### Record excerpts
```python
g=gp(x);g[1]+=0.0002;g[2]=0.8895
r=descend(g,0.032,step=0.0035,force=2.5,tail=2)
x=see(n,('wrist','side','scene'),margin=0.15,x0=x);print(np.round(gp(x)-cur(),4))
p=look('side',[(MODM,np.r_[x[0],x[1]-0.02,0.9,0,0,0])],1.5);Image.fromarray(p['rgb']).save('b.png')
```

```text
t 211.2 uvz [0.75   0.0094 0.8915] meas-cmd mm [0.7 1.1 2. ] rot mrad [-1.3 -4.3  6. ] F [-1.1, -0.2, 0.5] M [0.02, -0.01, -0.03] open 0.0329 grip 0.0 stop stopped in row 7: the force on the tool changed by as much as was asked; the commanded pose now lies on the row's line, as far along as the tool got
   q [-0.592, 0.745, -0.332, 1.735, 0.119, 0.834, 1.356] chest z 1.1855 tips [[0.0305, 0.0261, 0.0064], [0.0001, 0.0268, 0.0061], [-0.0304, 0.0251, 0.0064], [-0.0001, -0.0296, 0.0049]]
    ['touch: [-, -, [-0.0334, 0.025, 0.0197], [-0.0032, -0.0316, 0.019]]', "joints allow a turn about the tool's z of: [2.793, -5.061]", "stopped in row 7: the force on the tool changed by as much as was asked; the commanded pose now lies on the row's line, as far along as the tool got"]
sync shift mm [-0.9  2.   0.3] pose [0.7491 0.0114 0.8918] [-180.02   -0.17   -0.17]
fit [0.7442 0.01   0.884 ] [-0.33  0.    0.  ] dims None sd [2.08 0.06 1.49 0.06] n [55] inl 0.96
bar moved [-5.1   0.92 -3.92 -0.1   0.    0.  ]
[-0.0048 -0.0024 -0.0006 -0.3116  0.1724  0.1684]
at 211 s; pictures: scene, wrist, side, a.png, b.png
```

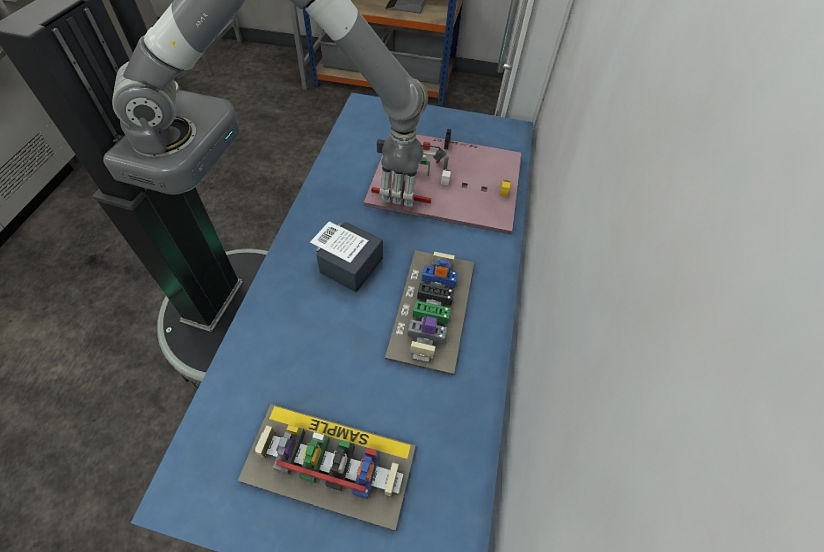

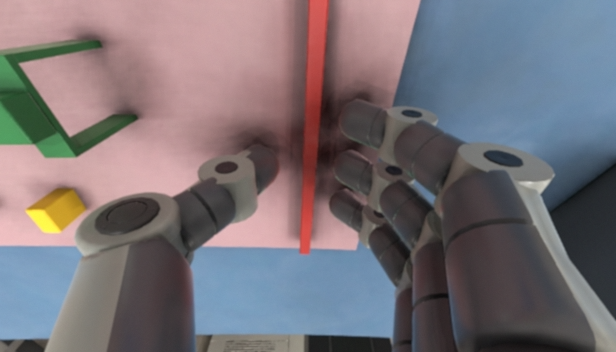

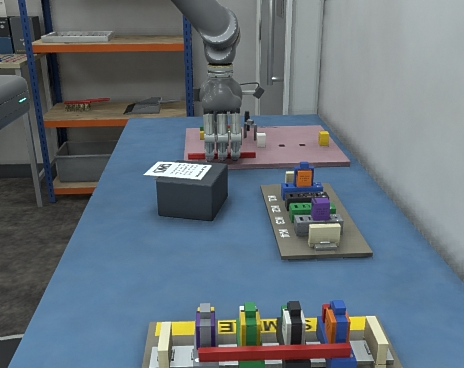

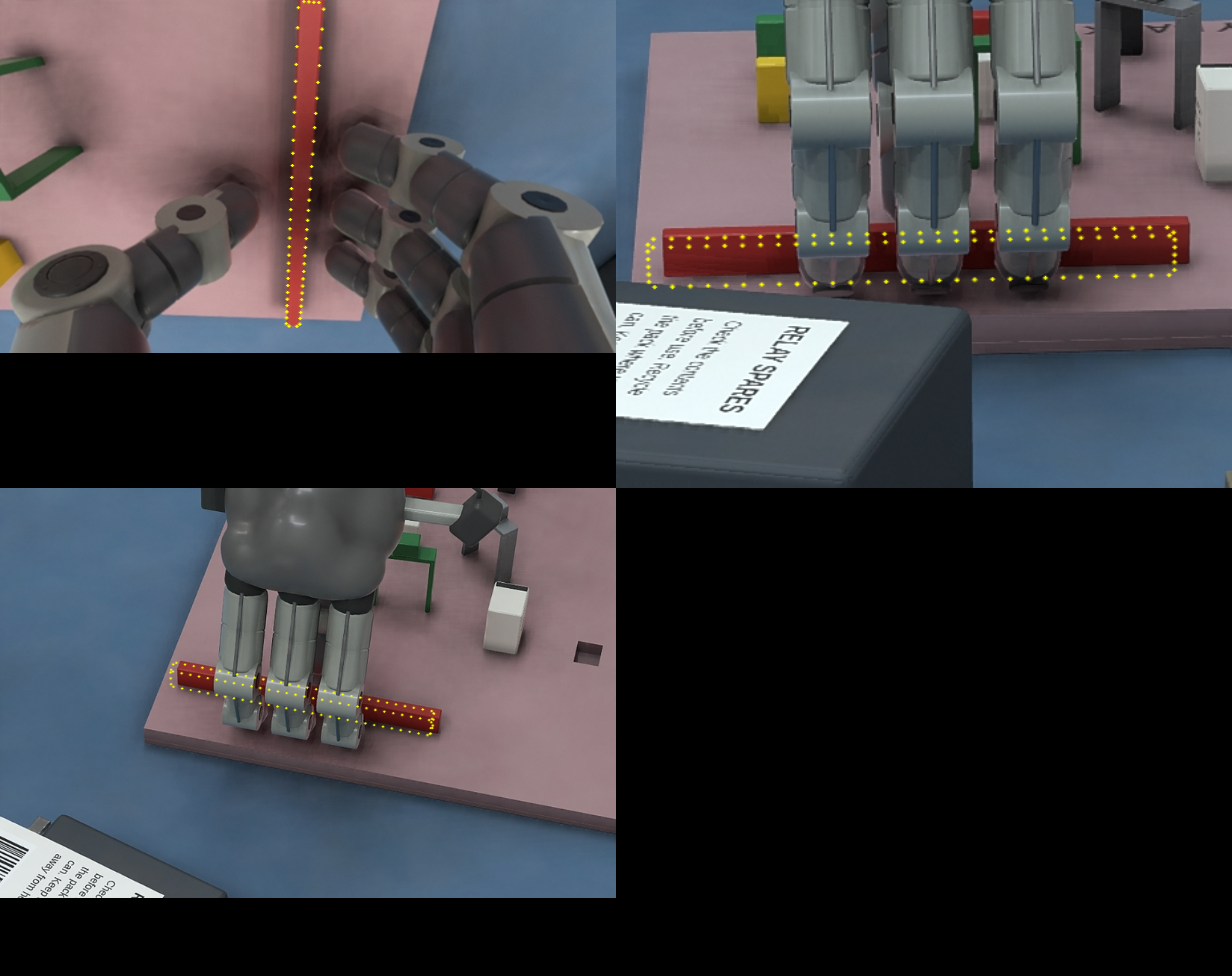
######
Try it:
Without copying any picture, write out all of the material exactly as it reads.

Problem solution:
```python
g=gp(x);g[1]+=0.0002;g[2]=0.8895
r=descend(g,0.032,step=0.0035,force=2.5,tail=2)
x=see(n,('wrist','side','scene'),margin=0.15,x0=x);print(np.round(gp(x)-cur(),4))
p=look('side',[(MODM,np.r_[x[0],x[1]-0.02,0.9,0,0,0])],1.5);Image.fromarray(p['rgb']).save('b.png')
```

```text
t 211.2 uvz [0.75   0.0094 0.8915] meas-cmd mm [0.7 1.1 2. ] rot mrad [-1.3 -4.3  6. ] F [-1.1, -0.2, 0.5] M [0.02, -0.01, -0.03] open 0.0329 grip 0.0 stop stopped in row 7: the force on the tool changed by as much as was asked; the commanded pose now lies on the row's line, as far along as the tool got
   q [-0.592, 0.745, -0.332, 1.735, 0.119, 0.834, 1.356] chest z 1.1855 tips [[0.0305, 0.0261, 0.0064], [0.0001, 0.0268, 0.0061], [-0.0304, 0.0251, 0.0064], [-0.0001, -0.0296, 0.0049]]
    ['touch: [-, -, [-0.0334, 0.025, 0.0197], [-0.0032, -0.0316, 0.019]]', "joints allow a turn about the tool's z of: [2.793, -5.061]", "stopped in row 7: the force on the tool changed by as much as was asked; the commanded pose now lies on the row's line, as far along as the tool got"]
sync shift mm [-0.9  2.   0.3] pose [0.7491 0.0114 0.8918] [-180.02   -0.17   -0.17]
fit [0.7442 0.01   0.884 ] [-0.33  0.    0.  ] dims None sd [2.08 0.06 1.49 0.06] n [55] inl 0.96
bar moved [-5.1   0.92 -3.92 -0.1   0.    0.  ]
[-0.0048 -0.0024 -0.0006 -0.3116  0.1724  0.1684]
at 211 s; pictures: scene, wrist, side, a.png, b.png
```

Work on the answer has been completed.